O magistrado, que havia sido condenado a pagar 5% do valor da causa — equivalente a cerca de R$ 125 mil —, alegou não ter condições financeiras para arcar com os custos processuais sem comprometer o sustento de sua família, composta por cinco filhos. Ele também afirmou possuir empréstimos consignados que, à época, ultrapassavam R$ 300 mil.
Inicialmente, a Primeira Seção do STJ havia rejeitado o pedido, acompanhando o voto do relator, ministro Herman Benjamin. Naquela decisão, os ministros entenderam que não havia comprovação de hipossuficiência econômica. O argumento foi reforçado por informações apresentadas pela União, que apontavam que o magistrado recebeu, em 2010, cerca de R$ 260 mil líquidos, além de possuir bens como um sítio de 30 alqueires, dois veículos de luxo (uma Pajero TR4 e um Kia Sorento) e ser representado por um dos mais renomados escritórios de advocacia do país.

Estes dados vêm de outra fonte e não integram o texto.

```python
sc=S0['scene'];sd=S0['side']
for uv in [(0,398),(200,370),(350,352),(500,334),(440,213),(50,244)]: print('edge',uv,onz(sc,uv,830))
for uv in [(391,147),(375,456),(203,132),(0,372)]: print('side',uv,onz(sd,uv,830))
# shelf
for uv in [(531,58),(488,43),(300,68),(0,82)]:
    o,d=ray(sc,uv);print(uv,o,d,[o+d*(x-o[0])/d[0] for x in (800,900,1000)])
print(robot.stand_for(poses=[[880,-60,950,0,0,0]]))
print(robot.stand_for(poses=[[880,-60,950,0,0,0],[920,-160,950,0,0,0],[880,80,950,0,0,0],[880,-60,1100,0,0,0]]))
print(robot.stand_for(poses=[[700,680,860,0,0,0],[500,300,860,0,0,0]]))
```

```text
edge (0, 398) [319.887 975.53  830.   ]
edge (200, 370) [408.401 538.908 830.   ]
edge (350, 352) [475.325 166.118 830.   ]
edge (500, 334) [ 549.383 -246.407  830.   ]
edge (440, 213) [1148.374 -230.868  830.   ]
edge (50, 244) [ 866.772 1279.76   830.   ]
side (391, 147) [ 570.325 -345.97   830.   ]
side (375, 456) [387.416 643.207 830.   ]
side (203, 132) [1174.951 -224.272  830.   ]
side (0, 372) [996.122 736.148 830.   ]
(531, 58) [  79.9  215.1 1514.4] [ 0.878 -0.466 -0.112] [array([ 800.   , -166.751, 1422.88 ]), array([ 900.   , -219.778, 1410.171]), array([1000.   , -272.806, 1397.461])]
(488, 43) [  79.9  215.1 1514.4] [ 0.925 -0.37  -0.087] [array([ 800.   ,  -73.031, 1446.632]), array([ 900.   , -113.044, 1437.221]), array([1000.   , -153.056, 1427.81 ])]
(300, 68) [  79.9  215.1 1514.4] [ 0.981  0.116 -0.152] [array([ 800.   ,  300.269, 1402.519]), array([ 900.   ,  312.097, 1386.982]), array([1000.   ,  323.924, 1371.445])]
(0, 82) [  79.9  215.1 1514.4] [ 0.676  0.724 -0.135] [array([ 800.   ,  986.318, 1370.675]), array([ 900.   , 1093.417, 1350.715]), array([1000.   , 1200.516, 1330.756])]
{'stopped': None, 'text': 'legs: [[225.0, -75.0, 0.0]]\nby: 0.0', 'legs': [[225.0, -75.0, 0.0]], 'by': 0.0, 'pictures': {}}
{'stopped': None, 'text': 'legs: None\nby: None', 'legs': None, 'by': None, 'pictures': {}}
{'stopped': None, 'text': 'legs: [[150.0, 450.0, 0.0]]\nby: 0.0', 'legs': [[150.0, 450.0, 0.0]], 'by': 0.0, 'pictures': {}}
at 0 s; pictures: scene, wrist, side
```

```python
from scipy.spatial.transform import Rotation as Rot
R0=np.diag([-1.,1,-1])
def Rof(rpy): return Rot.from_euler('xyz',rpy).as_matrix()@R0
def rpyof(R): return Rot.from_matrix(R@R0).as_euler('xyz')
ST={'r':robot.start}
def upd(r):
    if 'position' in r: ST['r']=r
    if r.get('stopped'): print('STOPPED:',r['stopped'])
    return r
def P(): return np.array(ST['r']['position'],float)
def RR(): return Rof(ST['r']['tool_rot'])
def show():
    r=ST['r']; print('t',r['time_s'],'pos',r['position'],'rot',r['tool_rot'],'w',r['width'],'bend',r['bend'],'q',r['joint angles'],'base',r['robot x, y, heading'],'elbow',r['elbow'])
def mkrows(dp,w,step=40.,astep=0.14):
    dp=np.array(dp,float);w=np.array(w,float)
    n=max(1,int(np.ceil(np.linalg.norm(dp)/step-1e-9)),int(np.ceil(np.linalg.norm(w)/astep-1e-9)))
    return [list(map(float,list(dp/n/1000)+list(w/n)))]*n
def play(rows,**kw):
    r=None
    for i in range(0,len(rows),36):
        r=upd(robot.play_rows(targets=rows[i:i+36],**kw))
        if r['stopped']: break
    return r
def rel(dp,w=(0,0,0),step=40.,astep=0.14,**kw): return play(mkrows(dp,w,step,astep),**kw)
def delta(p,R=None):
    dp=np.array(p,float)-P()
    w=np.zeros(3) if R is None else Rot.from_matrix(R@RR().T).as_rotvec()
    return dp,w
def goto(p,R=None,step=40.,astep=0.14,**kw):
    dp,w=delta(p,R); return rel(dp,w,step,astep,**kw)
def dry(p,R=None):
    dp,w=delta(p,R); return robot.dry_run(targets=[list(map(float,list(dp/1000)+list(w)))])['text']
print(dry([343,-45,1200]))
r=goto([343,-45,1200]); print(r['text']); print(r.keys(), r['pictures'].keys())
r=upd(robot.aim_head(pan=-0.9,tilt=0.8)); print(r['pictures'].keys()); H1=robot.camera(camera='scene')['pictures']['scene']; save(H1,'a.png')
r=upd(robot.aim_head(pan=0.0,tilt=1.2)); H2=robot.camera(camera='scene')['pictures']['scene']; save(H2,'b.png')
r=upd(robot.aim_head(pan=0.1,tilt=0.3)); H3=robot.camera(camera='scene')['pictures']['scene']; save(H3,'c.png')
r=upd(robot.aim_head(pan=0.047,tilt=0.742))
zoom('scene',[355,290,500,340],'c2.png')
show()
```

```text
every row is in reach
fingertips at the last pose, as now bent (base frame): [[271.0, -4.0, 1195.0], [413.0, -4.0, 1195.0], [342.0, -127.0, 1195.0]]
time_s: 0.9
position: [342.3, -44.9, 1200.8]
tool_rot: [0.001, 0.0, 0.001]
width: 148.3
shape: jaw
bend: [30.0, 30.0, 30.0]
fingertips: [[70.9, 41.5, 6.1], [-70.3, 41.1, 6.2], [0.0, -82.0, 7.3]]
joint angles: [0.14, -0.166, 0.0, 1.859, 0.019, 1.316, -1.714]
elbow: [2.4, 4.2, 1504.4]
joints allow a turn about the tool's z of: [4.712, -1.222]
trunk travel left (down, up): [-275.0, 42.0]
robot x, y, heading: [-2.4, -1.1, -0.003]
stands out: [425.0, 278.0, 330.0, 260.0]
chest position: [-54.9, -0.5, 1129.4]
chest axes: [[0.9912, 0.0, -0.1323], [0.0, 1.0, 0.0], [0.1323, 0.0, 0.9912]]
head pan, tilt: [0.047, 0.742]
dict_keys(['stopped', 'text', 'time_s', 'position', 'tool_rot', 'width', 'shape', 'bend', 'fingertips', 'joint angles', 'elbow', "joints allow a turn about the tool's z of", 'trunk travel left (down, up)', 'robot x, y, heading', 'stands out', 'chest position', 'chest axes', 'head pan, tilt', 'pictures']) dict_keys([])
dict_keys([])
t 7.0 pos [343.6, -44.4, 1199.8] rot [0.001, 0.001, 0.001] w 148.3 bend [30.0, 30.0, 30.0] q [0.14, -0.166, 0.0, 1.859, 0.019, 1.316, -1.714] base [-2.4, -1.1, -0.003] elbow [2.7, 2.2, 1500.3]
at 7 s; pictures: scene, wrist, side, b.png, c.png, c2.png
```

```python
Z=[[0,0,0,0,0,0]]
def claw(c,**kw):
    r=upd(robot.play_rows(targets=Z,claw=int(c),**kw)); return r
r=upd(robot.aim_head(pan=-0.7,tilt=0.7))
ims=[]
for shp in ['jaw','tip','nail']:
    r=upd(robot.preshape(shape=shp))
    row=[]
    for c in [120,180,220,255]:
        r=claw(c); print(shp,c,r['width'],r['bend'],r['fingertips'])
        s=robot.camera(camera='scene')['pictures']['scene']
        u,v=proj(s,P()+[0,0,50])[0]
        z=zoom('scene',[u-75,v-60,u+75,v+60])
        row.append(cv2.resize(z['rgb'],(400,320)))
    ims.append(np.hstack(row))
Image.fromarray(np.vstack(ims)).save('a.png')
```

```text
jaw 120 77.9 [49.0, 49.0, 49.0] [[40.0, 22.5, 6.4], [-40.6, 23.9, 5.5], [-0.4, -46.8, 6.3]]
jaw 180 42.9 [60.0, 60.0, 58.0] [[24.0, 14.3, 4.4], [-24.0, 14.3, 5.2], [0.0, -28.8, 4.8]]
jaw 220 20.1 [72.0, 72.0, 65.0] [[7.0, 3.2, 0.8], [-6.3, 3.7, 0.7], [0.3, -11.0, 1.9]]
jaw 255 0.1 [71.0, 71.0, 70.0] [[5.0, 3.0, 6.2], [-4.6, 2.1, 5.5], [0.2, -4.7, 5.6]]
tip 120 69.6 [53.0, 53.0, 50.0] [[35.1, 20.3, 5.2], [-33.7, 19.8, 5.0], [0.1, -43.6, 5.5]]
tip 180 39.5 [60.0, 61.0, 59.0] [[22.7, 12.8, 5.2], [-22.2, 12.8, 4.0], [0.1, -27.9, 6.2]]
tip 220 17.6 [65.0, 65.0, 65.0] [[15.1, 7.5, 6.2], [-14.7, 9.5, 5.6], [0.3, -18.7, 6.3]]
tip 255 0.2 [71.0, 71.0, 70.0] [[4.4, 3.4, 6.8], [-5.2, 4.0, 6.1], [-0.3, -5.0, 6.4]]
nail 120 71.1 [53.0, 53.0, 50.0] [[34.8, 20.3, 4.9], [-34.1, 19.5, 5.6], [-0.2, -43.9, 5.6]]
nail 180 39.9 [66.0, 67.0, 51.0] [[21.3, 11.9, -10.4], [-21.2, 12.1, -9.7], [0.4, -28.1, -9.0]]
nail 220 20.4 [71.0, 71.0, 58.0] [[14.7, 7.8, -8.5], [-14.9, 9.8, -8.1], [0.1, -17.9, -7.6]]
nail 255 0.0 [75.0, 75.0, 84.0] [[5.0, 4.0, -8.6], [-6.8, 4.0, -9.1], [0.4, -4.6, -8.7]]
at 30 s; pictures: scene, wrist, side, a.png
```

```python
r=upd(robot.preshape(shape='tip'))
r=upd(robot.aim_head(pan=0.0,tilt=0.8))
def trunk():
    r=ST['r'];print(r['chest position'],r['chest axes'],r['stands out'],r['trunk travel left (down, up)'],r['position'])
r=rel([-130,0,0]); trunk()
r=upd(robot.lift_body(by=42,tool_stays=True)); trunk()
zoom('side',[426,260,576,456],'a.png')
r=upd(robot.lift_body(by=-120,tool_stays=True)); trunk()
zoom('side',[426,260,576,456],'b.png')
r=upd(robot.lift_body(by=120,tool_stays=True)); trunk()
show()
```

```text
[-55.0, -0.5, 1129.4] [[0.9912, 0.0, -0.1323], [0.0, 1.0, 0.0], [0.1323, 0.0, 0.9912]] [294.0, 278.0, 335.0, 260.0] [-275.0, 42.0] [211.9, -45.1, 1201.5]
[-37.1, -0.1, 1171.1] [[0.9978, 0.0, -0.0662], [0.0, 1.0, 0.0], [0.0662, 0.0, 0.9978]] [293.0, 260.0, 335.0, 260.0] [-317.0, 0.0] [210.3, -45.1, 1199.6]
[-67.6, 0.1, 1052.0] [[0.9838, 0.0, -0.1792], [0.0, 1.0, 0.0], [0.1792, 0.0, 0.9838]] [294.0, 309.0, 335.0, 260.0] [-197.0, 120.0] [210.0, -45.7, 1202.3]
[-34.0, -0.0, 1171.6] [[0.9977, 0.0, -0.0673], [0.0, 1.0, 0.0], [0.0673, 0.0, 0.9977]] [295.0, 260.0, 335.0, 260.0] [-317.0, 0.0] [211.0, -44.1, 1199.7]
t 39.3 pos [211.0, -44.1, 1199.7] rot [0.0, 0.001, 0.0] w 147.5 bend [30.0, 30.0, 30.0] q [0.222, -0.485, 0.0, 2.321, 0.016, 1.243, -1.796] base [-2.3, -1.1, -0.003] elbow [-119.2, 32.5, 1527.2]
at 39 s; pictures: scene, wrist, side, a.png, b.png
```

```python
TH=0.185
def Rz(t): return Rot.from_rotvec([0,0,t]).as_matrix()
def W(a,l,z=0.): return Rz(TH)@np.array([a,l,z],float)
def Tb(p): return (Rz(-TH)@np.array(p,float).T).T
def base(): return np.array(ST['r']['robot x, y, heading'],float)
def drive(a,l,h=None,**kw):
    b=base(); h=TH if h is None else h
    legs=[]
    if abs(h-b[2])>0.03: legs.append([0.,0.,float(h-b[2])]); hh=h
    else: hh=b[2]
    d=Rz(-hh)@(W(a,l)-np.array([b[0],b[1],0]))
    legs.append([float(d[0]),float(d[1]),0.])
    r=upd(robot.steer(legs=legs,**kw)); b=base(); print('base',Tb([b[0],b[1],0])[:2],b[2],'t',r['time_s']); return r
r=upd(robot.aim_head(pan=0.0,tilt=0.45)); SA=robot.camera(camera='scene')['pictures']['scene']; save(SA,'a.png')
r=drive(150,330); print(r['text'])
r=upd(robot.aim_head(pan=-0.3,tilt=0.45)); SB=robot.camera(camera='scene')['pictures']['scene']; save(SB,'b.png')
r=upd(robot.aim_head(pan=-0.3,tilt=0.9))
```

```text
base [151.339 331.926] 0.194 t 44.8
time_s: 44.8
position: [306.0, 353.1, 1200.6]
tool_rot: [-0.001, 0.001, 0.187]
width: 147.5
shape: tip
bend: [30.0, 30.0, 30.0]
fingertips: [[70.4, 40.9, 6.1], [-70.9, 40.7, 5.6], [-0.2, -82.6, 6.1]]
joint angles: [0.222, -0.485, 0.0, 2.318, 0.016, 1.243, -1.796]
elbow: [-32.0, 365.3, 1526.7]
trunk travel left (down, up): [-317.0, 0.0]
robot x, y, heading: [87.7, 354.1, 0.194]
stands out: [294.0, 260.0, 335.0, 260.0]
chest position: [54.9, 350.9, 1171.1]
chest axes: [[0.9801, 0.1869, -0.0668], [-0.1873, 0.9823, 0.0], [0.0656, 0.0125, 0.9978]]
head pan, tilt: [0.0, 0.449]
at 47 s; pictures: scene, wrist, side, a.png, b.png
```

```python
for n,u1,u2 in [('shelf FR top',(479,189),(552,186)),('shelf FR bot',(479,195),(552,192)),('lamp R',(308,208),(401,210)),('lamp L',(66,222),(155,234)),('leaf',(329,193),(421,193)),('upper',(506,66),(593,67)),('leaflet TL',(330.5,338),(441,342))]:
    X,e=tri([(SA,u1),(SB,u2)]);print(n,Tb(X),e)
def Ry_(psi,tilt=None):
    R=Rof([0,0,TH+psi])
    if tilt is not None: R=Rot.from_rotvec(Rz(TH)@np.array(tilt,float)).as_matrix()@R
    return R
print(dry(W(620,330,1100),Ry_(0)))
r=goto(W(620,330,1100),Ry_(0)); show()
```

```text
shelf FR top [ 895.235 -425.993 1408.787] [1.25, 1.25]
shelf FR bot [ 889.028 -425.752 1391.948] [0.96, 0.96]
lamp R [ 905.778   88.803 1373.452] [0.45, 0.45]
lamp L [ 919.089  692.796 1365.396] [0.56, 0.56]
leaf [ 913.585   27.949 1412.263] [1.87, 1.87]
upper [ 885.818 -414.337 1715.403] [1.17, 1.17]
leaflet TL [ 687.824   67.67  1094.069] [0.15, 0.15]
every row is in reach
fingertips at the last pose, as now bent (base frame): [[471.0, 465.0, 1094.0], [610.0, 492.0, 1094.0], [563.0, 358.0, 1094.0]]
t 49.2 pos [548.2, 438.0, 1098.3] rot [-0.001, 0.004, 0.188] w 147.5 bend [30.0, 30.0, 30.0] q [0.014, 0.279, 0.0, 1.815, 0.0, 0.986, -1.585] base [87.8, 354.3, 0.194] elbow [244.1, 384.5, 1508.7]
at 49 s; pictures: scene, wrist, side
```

A nova decisão reacende o debate sobre os critérios adotados pelo Judiciário na concessão da justiça gratuita, especialmente em casos envolvendo agentes públicos com altos salários. Críticos argumentam que o benefício deve ser reservado a quem realmente não pode arcar com os custos do processo, enquanto outros defendem que a análise deve levar em conta a situação financeira atual do requerente, independentemente de seu cargo.
A concessão da gratuidade de justiça ao desembargador segue sendo alvo de polêmica e deverá gerar repercussão em futuras discussões sobre acesso à Justiça e equidade no tratamento de partes processuais.